2. Premium Growth & Underwriting Trends
Premiums are anticipated to grow in the mid-to-high single digits annually, driven largely by demand for protection—especially against natural catastrophe and cyber risk—and by rate-adjustments in property, motor, and commercial lines that exceed general inflation. Underwriting discipline is tightening, especially in catastrophe-exposed portfolios, supported by heightened risk awareness and cost pressures from repair and supply chains.
3. Reinsurance & Capital Resilience
The NZ market remains heavily reliant on international reinsurance, given its exposure to natural perils. Reinsurers have provided increased capacity and more moderate pricing, especially in lines not recently hit by disasters, and the benign catastrophe experience over recent years has helped stabilize reinsurer pricing globally; nevertheless, reinsurers’ costs and capacity constraints still pose risk to primary insurers’ margins. Capital buffers remain robust—claims from major weather events (e.g. Auckland floods, Cyclone Gabrielle) have been absorbed without systemic strain, and insurers have been able to rebuild reserves in quieter catastrophe years.

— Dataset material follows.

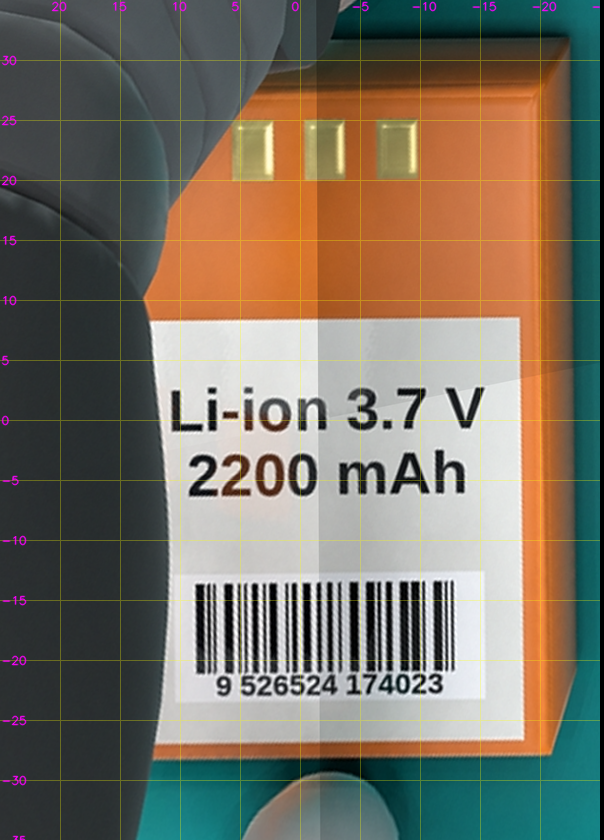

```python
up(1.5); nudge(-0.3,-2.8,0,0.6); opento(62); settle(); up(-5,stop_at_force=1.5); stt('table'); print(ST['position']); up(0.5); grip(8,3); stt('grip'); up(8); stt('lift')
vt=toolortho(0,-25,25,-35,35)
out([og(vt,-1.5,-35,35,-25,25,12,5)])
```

4. Operational & Climate Challenges
Significant investment is required to meet regulatory expectations (e.g. clearer contract wording, data infrastructure, claims fairness), which are increasing operational complexity and cost. In the near term, such costs are eroding profitability, with payoffs expected over longer horizons. Climate risk remains a persistent concern—both due to its increasing frequency and severity of natural perils, and the implications for underwriting, pricing, and reinsurance costs. The sector’s exposure to climate events (and the potential for large losses) will continue to test insurers’ resilience.
5. Strategic Implications & Opportunities
Insurers with the strongest capital bases and diversified portfolios stand to benefit most from a stable outlook. Digital distribution and product simplification driven by regulation might also offer competitive differentiation. Lines like cyber insurance and catastrophe protection are expanding and could be attractive growth vectors. However, balancing higher premiums with affordability, especially under cost-of-living pressures, presents both reputational risks and risk of underinsurance.
6. Open Questions
• How will inflation and supply chain disruptions continue to impact repair and claims costs, especially in catastrophe-affected lines?
• Can insurers sustainably raise premiums without driving out lower risk customers or increasing underinsurance?
• Will future natural catastrophe events reverse the recent benign trend and force a re-hardening in reinsurance pricing?
• How will regulatory compliance costs (from CoFI, Contracts of Insurance Act, etc.) impact smaller insurers differently compared to larger players?
• To what extent will technological/digital solutions help offset cost, regulatory, and underwriting challenges?
Supporting Notes
- AM Best cites improving economic conditions, increasing demand for insurance (especially catastrophe & cyber), improved reinsurance capacity, and regulatory refinements as the basis for maintaining a stable outlook.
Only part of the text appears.